A market correction is tough to watch, but pullbacks can give retirees a chance to put cash to work in top TSX dividend stocks at discounted prices. When stock prices fall, the dividend yields rise. This means pensioners who buy stocks at the cheaper level can get a better bang for their buck when generating passive income in a self-directed Tax-Free Savings Account (TFSA) or another portfolio.
Bank of Nova Scotia
Bank of Nova Scotia (TSX:BNS) currently trades near $66 per share compared to the 12-month high around $86 and more than $93 in early 2022.
The decline that occurred over the past year after the pandemic rebound is largely due to rising recession fears. Markets are concerned that the Bank of Canada and the U.S. Federal Reserve are going to trigger a severe economic downturn, as they hike interest rates in their efforts to get inflation under control.
High prices are already hitting people’s pocketbooks. The addition of soaring borrowing costs caused by the sharp rise in interest rates could push a large number of households into bankruptcy, especially if the hot jobs market goes into reverse.
In a worst-case scenario, the Canadian banks could see a wave of panic selling in the property market as people dump investment properties to avoid losing their principal residences. As long as the value of the property remains above the amount owed, the banks are in good shape. However, if property prices plunge below the value of the mortgages the banks could take a hit.
For the moment, the central bank expects there to be a soft landing for the economy. The employment market remains healthy, while households and businesses are still sitting on savings built up during the pandemic. On the property side, demand remains strong for homes and condos, even at elevated borrowing costs. This is due to an ongoing lack of supply, high immigration, and soaring rental rates.
Bank of Nova Scotia has a solid capital position to help it ride out a downturn. The dividend should be safe and now provides a 6.25% yield.
Enbridge (TSX:ENB) trades for close to $53 at the time of writing compared to $59.50 at the 2022 peak last June. The dip gives income investors a chance to buy the energy infrastructure giant at an attractive level and pick up a solid 6.6% dividend yield.
Enbridge isn’t an energy producer. The company simply move oil, natural gas, natural gas liquids, or refined fuel along its network of pipelines and charges a fee for providing the service. It’s a bit like running a toll booth. As such, the movement in the commodity price has a limited direct impact on revenue. The main concern is throughput, but that doesn’t appear to be a problem with fuel demand now soaring after the pandemic downturn.
Enbridge has other businesses that also generate steady revenue streams. The company’s natural gas utilities deliver fuel to millions of homes and commercial customers.

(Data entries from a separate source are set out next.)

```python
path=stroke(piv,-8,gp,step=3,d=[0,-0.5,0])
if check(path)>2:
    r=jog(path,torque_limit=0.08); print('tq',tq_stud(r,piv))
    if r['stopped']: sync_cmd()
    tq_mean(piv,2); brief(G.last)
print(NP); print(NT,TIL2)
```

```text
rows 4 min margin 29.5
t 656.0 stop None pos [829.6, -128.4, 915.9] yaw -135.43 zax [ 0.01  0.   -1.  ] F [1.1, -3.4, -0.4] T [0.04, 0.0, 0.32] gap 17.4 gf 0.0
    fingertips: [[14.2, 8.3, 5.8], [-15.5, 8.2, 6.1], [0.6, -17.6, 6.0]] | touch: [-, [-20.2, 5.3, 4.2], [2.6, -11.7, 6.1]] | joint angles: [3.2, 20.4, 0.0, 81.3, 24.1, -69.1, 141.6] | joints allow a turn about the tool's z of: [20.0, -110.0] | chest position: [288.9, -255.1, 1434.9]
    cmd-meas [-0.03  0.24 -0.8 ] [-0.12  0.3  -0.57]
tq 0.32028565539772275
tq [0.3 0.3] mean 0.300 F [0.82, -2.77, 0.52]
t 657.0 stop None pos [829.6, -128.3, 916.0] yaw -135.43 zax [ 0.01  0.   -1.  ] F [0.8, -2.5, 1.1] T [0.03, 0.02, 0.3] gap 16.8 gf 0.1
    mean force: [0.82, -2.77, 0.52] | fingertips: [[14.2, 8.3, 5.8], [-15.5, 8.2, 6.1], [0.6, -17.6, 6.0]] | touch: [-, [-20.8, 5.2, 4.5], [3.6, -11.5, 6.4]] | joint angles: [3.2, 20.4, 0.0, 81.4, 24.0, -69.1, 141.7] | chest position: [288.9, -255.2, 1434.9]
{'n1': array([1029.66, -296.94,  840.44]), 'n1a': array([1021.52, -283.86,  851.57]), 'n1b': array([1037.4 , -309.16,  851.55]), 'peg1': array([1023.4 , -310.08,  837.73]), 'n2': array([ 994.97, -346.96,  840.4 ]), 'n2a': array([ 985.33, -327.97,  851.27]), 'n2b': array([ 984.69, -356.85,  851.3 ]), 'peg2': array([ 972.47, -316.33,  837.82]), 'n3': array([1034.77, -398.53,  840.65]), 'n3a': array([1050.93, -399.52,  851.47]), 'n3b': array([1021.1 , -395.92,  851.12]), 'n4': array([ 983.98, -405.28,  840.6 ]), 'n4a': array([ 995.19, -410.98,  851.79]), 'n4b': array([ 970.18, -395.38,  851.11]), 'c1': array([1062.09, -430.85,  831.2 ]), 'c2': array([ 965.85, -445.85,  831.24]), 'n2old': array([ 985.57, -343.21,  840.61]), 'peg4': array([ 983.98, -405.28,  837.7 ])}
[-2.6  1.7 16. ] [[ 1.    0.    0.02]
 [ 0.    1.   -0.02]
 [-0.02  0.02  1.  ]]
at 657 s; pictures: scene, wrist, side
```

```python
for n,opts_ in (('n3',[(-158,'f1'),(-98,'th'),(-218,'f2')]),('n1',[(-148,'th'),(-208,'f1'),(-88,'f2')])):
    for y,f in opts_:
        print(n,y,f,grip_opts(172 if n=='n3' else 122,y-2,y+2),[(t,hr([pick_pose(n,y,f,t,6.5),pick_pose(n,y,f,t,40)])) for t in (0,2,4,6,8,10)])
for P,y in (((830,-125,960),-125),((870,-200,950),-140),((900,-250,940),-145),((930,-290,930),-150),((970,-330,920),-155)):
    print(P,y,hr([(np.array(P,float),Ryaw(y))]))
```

Enbridge is also expanding its oil and natural gas export capabilities and has a growing renewable energy division.
The current $17 billion capital program will help drive near-term revenue growth and Enbridge can always take advantage of its $108 billion market capitalization to make strategic acquisitions. The board raised the dividend in each of the past 28 years.
The bottom line on top TSX dividend stocks to buy for passive income
Ongoing volatility is expected, and the share prices of these stocks could certainly slide to new 12-month lows in the coming months. That being said, Bank of Nova Scotia and Enbridge look attractive at current levels and pay reliable dividends with high yields. If you have some cash to put to work in a portfolio focused on passive income, these stocks deserve to be on your radar.